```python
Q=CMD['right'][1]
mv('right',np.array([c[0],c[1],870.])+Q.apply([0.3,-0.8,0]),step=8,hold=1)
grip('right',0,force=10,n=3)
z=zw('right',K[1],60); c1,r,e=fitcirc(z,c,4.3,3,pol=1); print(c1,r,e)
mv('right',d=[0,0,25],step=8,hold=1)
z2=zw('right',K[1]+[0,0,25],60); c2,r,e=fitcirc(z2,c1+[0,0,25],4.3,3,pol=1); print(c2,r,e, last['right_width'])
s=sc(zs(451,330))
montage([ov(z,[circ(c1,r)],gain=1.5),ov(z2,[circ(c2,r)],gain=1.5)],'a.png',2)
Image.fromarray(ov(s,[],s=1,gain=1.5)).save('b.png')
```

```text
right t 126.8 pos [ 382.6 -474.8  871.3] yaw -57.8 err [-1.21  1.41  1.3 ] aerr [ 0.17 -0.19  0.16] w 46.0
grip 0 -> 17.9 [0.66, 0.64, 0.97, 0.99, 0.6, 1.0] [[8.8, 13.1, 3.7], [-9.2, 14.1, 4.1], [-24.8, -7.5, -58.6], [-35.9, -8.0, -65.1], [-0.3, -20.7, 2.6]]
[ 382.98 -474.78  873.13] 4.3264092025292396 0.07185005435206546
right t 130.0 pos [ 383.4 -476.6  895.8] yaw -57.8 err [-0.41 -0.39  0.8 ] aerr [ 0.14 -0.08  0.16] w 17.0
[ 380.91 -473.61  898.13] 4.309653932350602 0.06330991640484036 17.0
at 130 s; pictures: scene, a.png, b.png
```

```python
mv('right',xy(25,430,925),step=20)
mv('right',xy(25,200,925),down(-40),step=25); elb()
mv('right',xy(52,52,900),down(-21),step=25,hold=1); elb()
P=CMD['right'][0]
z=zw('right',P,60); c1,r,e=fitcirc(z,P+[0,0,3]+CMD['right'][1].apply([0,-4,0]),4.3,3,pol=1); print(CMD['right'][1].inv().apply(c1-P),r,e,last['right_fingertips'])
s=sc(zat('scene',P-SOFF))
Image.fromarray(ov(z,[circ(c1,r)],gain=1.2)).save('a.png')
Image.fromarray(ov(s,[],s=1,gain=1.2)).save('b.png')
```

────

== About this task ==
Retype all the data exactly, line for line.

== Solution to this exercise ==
```python
Q=CMD['right'][1]
mv('right',np.array([c[0],c[1],870.])+Q.apply([0.3,-0.8,0]),step=8,hold=1)
grip('right',0,force=10,n=3)
z=zw('right',K[1],60); c1,r,e=fitcirc(z,c,4.3,3,pol=1); print(c1,r,e)
mv('right',d=[0,0,25],step=8,hold=1)
z2=zw('right',K[1]+[0,0,25],60); c2,r,e=fitcirc(z2,c1+[0,0,25],4.3,3,pol=1); print(c2,r,e, last['right_width'])
s=sc(zs(451,330))
montage([ov(z,[circ(c1,r)],gain=1.5),ov(z2,[circ(c2,r)],gain=1.5)],'a.png',2)
Image.fromarray(ov(s,[],s=1,gain=1.5)).save('b.png')
```

```text
right t 126.8 pos [ 382.6 -474.8  871.3] yaw -57.8 err [-1.21  1.41  1.3 ] aerr [ 0.17 -0.19  0.16] w 46.0
grip 0 -> 17.9 [0.66, 0.64, 0.97, 0.99, 0.6, 1.0] [[8.8, 13.1, 3.7], [-9.2, 14.1, 4.1], [-24.8, -7.5, -58.6], [-35.9, -8.0, -65.1], [-0.3, -20.7, 2.6]]
[ 382.98 -474.78  873.13] 4.3264092025292396 0.07185005435206546
right t 130.0 pos [ 383.4 -476.6  895.8] yaw -57.8 err [-0.41 -0.39  0.8 ] aerr [ 0.14 -0.08  0.16] w 17.0
[ 380.91 -473.61  898.13] 4.309653932350602 0.06330991640484036 17.0
at 130 s; pictures: scene, a.png, b.png
```

```python
mv('right',xy(25,430,925),step=20)
mv('right',xy(25,200,925),down(-40),step=25); elb()
mv('right',xy(52,52,900),down(-21),step=25,hold=1); elb()
P=CMD['right'][0]
z=zw('right',P,60); c1,r,e=fitcirc(z,P+[0,0,3]+CMD['right'][1].apply([0,-4,0]),4.3,3,pol=1); print(CMD['right'][1].inv().apply(c1-P),r,e,last['right_fingertips'])
s=sc(zat('scene',P-SOFF))
Image.fromarray(ov(z,[circ(c1,r)],gain=1.2)).save('a.png')
Image.fromarray(ov(s,[],s=1,gain=1.2)).save('b.png')
```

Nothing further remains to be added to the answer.